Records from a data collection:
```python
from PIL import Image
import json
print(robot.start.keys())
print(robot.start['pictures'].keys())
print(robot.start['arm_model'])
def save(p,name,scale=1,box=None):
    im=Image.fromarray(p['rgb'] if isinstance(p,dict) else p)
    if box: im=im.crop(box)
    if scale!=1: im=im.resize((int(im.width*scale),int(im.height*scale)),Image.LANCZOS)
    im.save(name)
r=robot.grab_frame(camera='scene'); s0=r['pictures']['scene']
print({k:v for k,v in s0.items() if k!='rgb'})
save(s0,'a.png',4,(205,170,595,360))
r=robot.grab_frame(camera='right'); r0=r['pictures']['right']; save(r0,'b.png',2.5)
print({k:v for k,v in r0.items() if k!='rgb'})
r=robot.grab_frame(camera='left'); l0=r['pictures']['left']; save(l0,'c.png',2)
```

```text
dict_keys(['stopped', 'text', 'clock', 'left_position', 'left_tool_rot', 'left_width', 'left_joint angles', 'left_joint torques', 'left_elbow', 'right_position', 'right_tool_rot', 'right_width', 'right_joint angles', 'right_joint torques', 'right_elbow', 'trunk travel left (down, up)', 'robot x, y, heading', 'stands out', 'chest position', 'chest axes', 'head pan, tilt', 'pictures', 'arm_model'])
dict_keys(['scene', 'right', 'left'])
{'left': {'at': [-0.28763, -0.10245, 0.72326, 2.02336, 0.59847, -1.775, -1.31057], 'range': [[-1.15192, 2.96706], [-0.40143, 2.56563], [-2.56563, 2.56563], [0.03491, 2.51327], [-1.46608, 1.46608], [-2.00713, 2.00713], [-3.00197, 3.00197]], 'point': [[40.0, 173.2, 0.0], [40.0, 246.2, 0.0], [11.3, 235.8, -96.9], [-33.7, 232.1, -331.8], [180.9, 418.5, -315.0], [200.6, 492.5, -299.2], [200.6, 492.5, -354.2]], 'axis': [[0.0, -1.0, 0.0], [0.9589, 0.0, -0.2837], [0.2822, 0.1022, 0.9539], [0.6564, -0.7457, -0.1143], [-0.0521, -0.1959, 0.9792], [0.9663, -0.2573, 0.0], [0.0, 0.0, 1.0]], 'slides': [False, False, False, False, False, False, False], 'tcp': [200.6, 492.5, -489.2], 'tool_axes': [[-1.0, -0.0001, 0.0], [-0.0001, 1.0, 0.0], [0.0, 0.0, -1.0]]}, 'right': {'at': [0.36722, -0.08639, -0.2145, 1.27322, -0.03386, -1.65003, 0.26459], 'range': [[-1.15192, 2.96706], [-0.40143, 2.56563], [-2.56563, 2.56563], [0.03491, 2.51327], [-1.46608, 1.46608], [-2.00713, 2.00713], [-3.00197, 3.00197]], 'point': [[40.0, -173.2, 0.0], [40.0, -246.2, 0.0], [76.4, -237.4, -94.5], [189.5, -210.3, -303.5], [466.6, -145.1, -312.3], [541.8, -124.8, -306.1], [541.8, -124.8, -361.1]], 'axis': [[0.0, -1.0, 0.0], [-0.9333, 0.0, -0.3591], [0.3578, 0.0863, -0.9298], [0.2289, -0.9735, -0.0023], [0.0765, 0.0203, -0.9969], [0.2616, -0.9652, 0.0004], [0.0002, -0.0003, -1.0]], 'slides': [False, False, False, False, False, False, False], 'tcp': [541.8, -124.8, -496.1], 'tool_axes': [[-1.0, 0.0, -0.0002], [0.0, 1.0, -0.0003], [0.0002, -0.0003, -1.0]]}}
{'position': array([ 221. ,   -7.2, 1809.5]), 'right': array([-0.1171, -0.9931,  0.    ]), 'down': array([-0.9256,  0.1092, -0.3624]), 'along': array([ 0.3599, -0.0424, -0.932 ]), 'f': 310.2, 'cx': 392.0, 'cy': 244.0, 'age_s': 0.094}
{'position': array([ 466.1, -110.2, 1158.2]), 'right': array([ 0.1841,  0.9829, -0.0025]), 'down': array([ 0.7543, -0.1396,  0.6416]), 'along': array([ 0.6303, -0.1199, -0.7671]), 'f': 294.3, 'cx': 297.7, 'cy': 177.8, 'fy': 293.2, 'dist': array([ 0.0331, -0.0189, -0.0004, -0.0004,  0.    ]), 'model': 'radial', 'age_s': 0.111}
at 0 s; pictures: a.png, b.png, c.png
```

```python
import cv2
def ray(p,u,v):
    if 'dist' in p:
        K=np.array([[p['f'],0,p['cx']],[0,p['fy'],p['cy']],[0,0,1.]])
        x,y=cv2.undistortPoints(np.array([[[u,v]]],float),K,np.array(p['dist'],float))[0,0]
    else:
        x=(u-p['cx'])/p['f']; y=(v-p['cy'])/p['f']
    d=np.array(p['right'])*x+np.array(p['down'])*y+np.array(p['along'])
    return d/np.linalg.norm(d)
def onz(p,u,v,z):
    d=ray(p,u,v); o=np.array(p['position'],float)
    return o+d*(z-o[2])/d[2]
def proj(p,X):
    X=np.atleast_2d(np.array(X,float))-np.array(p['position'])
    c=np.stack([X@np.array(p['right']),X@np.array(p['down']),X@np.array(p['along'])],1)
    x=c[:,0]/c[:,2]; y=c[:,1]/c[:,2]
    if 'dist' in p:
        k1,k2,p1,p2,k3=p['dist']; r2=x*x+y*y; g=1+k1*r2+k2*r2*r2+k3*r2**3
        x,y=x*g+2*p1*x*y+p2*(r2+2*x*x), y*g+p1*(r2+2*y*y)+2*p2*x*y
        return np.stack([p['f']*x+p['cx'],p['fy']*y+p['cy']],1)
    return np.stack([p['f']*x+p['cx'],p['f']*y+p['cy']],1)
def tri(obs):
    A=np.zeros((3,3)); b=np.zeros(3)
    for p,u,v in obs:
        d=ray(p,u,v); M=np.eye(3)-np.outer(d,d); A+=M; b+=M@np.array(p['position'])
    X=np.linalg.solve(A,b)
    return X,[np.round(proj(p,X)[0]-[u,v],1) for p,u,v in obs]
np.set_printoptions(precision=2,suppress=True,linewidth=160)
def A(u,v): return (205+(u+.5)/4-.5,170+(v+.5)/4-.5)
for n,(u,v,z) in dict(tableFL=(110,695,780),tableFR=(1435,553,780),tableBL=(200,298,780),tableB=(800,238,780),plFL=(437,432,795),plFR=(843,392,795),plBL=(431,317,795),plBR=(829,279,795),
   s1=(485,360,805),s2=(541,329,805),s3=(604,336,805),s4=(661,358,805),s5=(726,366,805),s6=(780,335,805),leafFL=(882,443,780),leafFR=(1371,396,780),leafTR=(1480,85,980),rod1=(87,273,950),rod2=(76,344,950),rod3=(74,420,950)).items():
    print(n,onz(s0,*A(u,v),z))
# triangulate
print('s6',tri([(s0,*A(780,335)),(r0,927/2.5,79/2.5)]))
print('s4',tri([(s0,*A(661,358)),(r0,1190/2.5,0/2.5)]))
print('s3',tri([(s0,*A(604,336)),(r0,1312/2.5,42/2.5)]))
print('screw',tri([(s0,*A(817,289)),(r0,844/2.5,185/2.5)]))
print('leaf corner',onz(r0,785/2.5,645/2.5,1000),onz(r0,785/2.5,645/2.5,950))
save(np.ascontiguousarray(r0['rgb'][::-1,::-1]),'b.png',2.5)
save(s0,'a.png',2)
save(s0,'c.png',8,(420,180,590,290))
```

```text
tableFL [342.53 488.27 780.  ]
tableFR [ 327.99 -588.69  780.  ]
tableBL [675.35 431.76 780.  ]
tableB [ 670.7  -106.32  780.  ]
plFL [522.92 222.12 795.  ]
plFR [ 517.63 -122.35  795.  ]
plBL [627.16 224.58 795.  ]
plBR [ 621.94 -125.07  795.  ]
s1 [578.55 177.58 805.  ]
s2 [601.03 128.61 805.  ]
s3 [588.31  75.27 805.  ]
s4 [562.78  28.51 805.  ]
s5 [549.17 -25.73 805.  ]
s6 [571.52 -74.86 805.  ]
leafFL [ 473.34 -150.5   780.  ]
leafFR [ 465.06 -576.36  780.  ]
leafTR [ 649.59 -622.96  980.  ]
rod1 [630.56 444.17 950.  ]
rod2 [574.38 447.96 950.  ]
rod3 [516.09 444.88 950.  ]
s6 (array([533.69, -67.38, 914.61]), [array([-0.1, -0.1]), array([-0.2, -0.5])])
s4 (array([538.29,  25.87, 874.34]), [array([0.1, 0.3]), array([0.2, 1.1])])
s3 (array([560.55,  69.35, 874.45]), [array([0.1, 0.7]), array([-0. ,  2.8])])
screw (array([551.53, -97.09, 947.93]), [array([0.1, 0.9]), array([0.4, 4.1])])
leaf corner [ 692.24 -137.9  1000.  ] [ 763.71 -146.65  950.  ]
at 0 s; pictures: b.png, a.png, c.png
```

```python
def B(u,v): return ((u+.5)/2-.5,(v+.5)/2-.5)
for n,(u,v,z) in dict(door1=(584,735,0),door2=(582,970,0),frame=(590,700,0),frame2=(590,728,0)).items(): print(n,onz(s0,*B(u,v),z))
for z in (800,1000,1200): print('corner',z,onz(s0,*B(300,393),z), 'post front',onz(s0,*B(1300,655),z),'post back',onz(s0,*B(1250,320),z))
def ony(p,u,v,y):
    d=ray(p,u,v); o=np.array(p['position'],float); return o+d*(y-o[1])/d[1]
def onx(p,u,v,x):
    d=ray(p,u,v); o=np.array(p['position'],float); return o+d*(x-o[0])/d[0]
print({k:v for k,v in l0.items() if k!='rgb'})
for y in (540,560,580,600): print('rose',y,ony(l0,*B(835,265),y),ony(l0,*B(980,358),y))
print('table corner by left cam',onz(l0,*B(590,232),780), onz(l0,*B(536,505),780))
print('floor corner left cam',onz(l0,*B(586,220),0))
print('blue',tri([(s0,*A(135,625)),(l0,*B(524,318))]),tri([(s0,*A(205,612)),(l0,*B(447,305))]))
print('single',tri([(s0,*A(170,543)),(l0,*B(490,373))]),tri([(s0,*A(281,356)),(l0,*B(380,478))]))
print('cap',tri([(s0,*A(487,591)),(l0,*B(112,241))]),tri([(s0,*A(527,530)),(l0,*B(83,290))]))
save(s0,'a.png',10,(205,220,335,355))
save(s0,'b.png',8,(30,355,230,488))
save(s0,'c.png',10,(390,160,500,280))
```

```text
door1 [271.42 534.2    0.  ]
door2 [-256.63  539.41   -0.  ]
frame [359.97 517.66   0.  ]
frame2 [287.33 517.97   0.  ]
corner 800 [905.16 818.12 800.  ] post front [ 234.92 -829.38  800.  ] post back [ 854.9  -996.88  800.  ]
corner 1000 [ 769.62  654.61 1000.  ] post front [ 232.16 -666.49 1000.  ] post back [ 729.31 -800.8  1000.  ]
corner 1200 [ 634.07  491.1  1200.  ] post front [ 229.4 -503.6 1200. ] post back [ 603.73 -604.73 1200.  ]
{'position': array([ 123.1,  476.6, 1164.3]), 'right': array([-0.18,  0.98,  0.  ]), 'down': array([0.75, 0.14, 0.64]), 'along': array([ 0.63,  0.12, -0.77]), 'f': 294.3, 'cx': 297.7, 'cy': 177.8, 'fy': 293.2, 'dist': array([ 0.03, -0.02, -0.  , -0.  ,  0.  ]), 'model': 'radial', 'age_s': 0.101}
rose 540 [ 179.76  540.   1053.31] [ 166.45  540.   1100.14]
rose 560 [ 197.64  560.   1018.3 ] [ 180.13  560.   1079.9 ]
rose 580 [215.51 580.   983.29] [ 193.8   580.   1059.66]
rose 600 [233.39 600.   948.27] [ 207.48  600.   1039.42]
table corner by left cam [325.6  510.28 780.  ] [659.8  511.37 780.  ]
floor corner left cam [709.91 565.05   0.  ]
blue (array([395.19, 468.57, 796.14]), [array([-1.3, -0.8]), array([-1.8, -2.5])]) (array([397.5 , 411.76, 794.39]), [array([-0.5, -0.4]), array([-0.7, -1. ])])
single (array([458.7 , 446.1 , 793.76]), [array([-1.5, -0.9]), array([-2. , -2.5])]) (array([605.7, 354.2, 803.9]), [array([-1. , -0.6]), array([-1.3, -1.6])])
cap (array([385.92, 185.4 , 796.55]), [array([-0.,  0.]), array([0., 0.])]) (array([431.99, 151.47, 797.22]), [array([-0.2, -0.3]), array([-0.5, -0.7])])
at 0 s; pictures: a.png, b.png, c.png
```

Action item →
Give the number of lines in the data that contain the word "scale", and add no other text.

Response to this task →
2